@(XSY)[分塊, 倍增]

Description

There's a new trend among Bytelandian schools. The "Byteland Touristic Bureau" has developed a new project for the high-schoolers. The project is so-called "Children's Trips".

The project itself is very simple: there are some touristic routes in Byteland, and N touristic campuses (numbered from 1 to N). For the sake of economy, there are exactly N-1 road between them. Of course, even having this given, it is possible to travel from any touristic campus to any other one. Moreover, for the sake of safety, each road is no longer than 2 kilometers.

When some student wants to travel, he first chooses his starting campus - he is been delivered there (say) by a helicopter. He chooses his final destination campus as well. From his final destination, he will be transported to his home by (say) a helicopter, again. So that pupil won't travel any extra distance by foot. When the start and the finish are chosen and the pupil is delivered, he starts his moving by the only route. None of pupils is infinitely strong, so first the pupil looks at the map of the touristic routes, and then he chooses the furthest campus on his way that he can reach during the current day (by safety regulations, it is strictly prohibited to sleep not at the campus because there can be a little trouble with werewolves), and moves there. Then the new day begins, and it repeats till the moment when the destination is reached.

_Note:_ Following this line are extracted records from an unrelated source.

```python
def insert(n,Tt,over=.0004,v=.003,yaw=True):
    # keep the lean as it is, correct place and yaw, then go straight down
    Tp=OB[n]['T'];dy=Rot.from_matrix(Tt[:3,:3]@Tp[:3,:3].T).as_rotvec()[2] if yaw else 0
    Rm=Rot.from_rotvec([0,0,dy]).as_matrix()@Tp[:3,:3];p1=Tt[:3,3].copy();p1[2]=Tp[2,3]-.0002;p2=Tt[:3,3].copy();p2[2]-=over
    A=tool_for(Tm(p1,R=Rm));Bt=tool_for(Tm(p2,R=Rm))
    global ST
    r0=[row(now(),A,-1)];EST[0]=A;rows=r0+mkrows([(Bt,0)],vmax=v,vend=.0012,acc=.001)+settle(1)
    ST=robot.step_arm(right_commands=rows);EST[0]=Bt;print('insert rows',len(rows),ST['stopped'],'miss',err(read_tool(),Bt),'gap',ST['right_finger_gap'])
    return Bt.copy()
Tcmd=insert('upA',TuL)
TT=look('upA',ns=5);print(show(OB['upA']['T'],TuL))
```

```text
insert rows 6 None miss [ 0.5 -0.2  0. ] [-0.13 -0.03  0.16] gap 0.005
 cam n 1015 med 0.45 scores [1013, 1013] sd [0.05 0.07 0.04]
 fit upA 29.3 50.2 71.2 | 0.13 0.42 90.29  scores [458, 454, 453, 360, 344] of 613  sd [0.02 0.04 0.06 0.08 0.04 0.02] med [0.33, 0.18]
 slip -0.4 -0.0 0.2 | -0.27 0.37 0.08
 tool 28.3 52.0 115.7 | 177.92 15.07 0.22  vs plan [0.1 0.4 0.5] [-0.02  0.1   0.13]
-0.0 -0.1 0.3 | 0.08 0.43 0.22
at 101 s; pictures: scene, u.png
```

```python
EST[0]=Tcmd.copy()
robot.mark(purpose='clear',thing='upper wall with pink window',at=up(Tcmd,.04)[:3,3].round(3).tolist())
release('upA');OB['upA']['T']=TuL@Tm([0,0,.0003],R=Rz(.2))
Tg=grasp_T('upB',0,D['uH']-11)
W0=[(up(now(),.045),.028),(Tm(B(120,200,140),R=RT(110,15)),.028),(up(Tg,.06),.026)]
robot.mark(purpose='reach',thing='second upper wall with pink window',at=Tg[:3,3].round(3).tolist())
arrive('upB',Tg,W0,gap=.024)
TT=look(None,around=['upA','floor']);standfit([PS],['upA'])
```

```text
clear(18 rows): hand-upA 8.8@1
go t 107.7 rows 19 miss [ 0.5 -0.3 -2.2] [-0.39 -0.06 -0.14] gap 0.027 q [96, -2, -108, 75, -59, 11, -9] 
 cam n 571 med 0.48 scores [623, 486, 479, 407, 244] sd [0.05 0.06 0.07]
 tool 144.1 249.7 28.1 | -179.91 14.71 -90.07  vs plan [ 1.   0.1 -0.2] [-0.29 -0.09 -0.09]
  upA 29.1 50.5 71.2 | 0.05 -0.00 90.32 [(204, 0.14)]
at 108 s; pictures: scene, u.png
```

Of course, not all the students created equal. Somebody is good in math, somebody in English, somebody in PE. So it's quite natural that all high-schoolers has different strengths.

We call the strength is the maximal number of kilometers that the pupil can pass in a day. And now you're given a lot of queries from the children. For every query, you are given the starting campus, the final campus and the strength. You are requested to calculate the number of days for every trip. The map of the campuses and the distances between them will be given to you as well.

Input

The first line of input contains the integer \(N\), denoting the number of campuses.

The next \(N-1\) lines contain triples of the form \(X\) \(Y\) \(D\) with the meaning that there is a road between the X-th and the Y-th campus with the length \(D\) kilometers.

Then there is a line with a single integer \(M\), denoting the number of queries.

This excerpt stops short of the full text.